34. It is further urged that pilferage is a serious charge, which can only be proved with the help of sufficient and cogent evidence. In the facts of the present case, where the appellant as Custodian has accepted the sealed packages without inspection and offered such sealed packages for delivery cannot be blamed for 13 shortages/deficiencies. Accordingly, ld. Counsel prays for allowing of the appeal and setting aside of the impugned order.
35. Ld. Authorised Representative for Revenue relies on the impugned order.

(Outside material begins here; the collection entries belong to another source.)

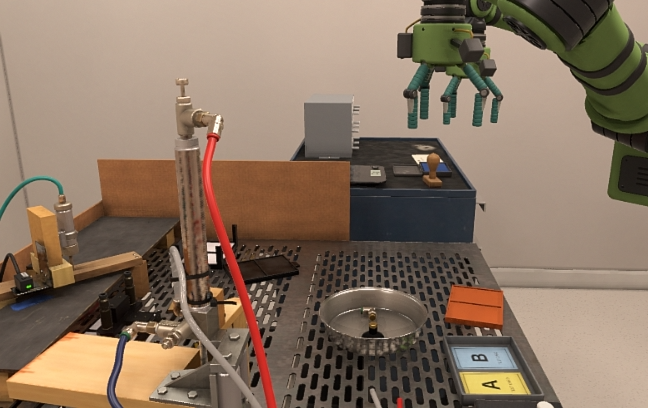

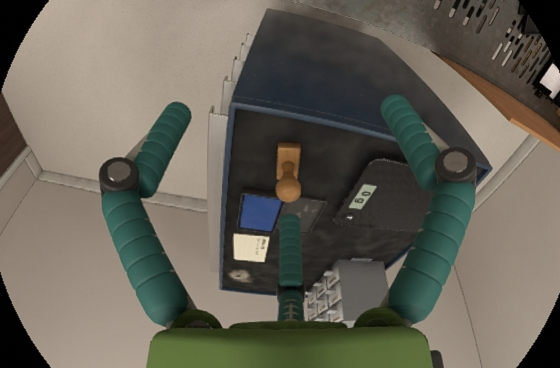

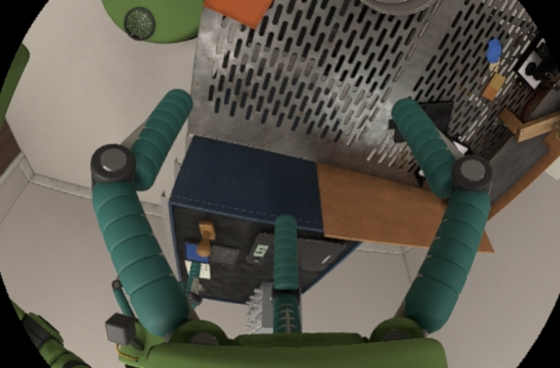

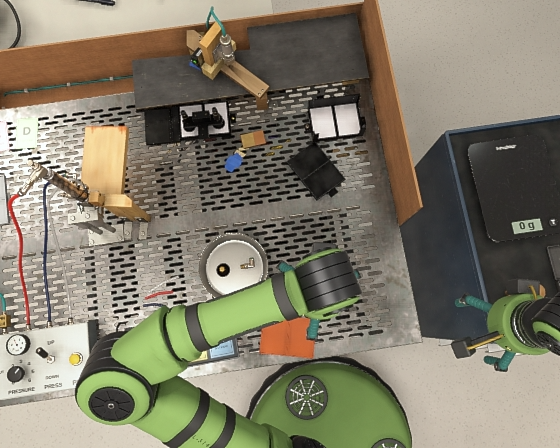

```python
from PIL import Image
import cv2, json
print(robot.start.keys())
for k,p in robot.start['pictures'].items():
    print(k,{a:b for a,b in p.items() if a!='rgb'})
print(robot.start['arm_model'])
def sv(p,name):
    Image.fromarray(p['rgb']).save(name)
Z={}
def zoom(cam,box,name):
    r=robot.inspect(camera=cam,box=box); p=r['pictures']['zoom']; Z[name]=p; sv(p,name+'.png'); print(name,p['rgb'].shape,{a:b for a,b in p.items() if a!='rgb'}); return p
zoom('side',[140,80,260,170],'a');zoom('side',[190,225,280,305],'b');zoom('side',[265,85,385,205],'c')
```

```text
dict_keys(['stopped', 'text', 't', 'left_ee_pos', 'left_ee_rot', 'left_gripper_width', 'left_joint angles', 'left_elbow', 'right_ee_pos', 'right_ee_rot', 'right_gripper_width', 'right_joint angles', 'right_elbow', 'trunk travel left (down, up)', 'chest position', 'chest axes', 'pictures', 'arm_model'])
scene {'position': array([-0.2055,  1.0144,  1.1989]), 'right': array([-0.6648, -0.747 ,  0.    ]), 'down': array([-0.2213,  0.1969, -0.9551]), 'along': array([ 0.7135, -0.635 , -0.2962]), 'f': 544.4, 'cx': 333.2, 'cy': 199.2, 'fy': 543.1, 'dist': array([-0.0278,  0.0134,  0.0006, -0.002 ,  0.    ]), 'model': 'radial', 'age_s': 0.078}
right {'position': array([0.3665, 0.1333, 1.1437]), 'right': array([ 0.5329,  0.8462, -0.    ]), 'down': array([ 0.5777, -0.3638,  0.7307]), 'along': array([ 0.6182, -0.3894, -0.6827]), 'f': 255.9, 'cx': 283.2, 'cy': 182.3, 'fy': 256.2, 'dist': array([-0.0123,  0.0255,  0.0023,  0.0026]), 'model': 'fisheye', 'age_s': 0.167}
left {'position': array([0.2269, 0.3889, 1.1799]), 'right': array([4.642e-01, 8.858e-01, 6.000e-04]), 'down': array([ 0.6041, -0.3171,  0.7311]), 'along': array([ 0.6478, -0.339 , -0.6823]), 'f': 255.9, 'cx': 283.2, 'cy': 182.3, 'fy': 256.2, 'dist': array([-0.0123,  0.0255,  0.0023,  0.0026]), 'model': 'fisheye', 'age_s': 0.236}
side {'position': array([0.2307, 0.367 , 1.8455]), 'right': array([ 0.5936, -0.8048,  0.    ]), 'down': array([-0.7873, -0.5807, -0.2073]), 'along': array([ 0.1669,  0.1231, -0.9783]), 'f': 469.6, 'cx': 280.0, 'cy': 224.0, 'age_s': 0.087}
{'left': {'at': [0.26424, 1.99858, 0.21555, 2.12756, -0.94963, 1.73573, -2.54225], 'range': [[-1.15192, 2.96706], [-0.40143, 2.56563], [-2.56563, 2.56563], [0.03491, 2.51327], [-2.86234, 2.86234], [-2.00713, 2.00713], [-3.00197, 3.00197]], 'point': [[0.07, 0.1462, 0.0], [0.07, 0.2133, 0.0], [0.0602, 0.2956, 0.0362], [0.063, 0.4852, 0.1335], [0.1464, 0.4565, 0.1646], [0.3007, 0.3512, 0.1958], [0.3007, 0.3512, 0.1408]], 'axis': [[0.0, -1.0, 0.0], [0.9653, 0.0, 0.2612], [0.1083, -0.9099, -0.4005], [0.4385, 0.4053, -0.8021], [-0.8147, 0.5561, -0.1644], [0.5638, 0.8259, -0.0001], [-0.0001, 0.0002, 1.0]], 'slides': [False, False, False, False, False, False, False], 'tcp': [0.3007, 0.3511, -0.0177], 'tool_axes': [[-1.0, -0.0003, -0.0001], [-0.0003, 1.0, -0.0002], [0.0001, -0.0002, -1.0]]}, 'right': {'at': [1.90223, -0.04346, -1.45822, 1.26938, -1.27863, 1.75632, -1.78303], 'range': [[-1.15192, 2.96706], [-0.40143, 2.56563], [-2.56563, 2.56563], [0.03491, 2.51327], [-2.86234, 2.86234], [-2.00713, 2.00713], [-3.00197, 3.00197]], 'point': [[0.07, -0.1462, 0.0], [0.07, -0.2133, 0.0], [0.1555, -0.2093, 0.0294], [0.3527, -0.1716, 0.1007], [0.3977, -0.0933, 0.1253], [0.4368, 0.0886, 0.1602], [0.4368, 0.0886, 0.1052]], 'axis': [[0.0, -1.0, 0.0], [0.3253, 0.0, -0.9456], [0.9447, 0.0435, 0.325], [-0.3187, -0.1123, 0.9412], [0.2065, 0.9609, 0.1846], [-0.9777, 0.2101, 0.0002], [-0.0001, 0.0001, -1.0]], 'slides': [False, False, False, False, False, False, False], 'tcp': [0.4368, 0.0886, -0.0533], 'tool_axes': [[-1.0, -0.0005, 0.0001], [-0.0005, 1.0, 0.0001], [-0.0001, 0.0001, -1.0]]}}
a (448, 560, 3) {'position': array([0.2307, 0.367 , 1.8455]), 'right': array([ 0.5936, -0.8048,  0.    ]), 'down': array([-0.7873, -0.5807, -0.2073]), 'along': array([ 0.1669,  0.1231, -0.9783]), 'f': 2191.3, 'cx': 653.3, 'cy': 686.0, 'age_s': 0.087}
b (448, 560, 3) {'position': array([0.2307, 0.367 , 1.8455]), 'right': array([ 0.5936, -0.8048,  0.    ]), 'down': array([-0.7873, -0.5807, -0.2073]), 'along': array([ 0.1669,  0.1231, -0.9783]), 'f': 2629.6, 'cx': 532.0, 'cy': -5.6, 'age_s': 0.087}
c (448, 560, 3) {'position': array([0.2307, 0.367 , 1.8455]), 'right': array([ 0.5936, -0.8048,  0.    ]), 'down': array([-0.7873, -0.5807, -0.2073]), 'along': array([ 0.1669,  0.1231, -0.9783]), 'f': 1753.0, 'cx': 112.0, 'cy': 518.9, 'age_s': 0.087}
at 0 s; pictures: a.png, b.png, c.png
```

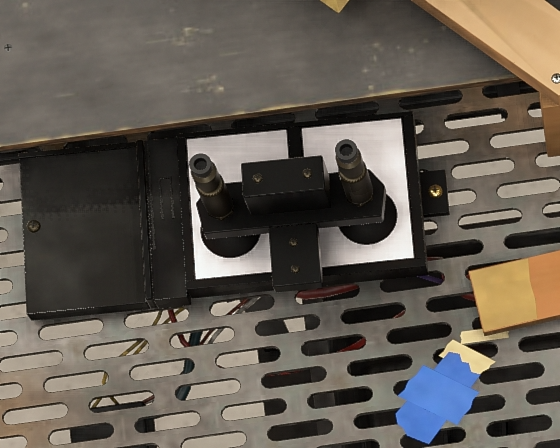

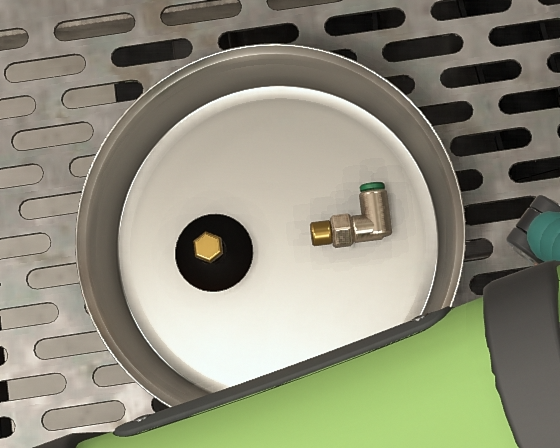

36. Having considered the rival contentions, I find that admittedly, the imported packages have never been opened either by the Customs Authorities for inspection nor any sample was drawn. Simply based on the declaration of the importer the goods had been allowed to be warehoused by the Customs Authorities. The same were accepted without any inspection by the appellant being sealed packages/pallets. Further, admittedly, the appellant, pursuant to order for release of the goods, had offered sealed packages/pallets to the importer for delivery. However, the importerhave disputed the goods without any evidence of pilferage. Further, in the investigation by the Police, pursuant to FIR filed by the appellant, no evidence of pilferage has been found. The packages were admittedly opened for the first time by the Police Officer, wherein the packing material was found instead of 'Nutritional Supplements' as purportedly imported. From the reports submitted by the local Commissioner appointed by the Hon'ble High Court, it is evident that he visited the site and thereafter reported that no goods were in existence at the place - customs bonded premises. The Commissioner also indicated that the FIR has been lodged with the Police, which is under investigation.

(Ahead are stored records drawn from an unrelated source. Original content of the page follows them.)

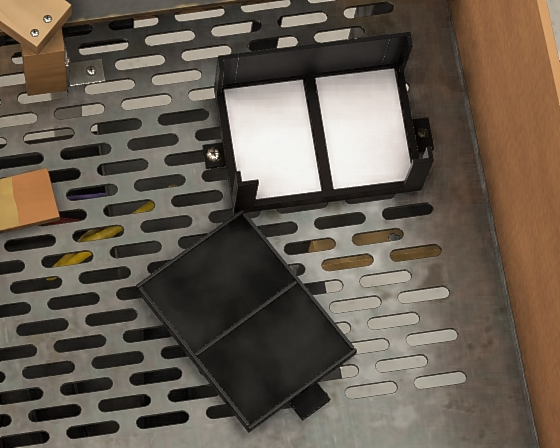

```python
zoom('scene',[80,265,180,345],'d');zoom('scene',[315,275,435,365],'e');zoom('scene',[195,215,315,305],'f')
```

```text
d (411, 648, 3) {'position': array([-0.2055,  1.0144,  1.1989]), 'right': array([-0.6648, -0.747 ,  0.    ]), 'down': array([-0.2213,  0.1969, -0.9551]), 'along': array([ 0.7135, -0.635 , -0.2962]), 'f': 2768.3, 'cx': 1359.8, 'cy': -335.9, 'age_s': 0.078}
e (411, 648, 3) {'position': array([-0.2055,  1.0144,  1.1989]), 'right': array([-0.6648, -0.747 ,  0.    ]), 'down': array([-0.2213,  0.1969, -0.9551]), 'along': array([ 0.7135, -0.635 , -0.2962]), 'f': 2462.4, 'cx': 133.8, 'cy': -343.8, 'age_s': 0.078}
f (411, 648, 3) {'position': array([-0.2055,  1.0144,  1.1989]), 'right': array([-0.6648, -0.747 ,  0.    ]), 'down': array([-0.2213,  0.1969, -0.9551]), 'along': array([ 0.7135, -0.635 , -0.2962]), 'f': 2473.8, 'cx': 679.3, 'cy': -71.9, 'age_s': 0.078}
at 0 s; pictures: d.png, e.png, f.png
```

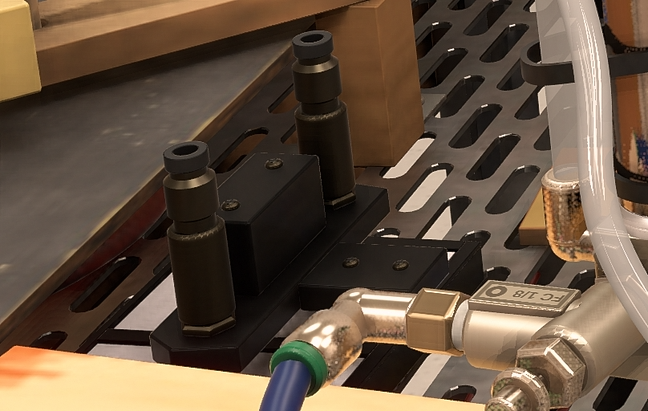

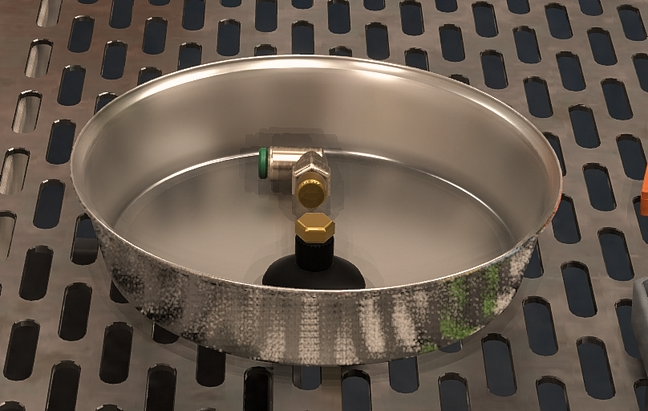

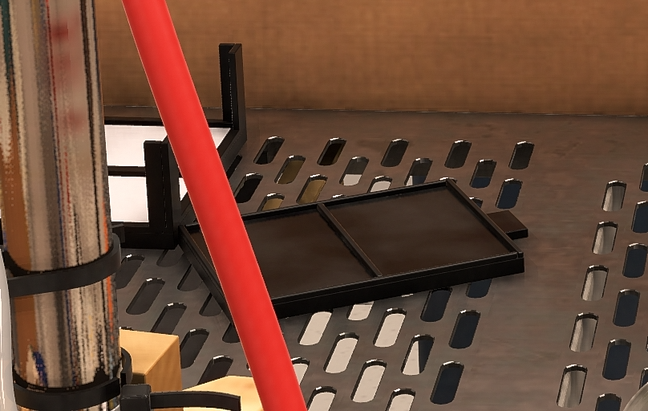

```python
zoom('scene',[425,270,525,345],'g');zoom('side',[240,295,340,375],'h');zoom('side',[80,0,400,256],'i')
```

37. I further find the conduct of the importer also to be dubious as initially he filed bill of entry for warehousing on 4.7.2016. Thereafter, after about 15 days, he has filed request for converting the warehousing bill of entry into a bill of entry for home consumption, which was allowed on 22.07.2016, still importer did not 14 take the delivery and again requested on 1.8.2016 for reconversion of the bill of entry to that of warehouse, which was allowed on 02.08.2016 and immediately thereafter on 5.8.2016 intimated the Customs that he has found a buyer and requested that the goods may be allowed for third country export. Further, such request was repeated on 24.05.2017 stating that they have received purchase order from a buyer at Dubai.
38. In view of my aforementioned observations and findings, I hold that no case of pilferage is made out against the appellant. Accordingly, the appeal is allowed and the impugned order is set aside. The appellant is entitled to consequential benefits in accordance with law.
[Order pronounced on 04.10.2022].
(ANIL CHOUDHARY) MEMBER (JUDICIAL) Ckp.